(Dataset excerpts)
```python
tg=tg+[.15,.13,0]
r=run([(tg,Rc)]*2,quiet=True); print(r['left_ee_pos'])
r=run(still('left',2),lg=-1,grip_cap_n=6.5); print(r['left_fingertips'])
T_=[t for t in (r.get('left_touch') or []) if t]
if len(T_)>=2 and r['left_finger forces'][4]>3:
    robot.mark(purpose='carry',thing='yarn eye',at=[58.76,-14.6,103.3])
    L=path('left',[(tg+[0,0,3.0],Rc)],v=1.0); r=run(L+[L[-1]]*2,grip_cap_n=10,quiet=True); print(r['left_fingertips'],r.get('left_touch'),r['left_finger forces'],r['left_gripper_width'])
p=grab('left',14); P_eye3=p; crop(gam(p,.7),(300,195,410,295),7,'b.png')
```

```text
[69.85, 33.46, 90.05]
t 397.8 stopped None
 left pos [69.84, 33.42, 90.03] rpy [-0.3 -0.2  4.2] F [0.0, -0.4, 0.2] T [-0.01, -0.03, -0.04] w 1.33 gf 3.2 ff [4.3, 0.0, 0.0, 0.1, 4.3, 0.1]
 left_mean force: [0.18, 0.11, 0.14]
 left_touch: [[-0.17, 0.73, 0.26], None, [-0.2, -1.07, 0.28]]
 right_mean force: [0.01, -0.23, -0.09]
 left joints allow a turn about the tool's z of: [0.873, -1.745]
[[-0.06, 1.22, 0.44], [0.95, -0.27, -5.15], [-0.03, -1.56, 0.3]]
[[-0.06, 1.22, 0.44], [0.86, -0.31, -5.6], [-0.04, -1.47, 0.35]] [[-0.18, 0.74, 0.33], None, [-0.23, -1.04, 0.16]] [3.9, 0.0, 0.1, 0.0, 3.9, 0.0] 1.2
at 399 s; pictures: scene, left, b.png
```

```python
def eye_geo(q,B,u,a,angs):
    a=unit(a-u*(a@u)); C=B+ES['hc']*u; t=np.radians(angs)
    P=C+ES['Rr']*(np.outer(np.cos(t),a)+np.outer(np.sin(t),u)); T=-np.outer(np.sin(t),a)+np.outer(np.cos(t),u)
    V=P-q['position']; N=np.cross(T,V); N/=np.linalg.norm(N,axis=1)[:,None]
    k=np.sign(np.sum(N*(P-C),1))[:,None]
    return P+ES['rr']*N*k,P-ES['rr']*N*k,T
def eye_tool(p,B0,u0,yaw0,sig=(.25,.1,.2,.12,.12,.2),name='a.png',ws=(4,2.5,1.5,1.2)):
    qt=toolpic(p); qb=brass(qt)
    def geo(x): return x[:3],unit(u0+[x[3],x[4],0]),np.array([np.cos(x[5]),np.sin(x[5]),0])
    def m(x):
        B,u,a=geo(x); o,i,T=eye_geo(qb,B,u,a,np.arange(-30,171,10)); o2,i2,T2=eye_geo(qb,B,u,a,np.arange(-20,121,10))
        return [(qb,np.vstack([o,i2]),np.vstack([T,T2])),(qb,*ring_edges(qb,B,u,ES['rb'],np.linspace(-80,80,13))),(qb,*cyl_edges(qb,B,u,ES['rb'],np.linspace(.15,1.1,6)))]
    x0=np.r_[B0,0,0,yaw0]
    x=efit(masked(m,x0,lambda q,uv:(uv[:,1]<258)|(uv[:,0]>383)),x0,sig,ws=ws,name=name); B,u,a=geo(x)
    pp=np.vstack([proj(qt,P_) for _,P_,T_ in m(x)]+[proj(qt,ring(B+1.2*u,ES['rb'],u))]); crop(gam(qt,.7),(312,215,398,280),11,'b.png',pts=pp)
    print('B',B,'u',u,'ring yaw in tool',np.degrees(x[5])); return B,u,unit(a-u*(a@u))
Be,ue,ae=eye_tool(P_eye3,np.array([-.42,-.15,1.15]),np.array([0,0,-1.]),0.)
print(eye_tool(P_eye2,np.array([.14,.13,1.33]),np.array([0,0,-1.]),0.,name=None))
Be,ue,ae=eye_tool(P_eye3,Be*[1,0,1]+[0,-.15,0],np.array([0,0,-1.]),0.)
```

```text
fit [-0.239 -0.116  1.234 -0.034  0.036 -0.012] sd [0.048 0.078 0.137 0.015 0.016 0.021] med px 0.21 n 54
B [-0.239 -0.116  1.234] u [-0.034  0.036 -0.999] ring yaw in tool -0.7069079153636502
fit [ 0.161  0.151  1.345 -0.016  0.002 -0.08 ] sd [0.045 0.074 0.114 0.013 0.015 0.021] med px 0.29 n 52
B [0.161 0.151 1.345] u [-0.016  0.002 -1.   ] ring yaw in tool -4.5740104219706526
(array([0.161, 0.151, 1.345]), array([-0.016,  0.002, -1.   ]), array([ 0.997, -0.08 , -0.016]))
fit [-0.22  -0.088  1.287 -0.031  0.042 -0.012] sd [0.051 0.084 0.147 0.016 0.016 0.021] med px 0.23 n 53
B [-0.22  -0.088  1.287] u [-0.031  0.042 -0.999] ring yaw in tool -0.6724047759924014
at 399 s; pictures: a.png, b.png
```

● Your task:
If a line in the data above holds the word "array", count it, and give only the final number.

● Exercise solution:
5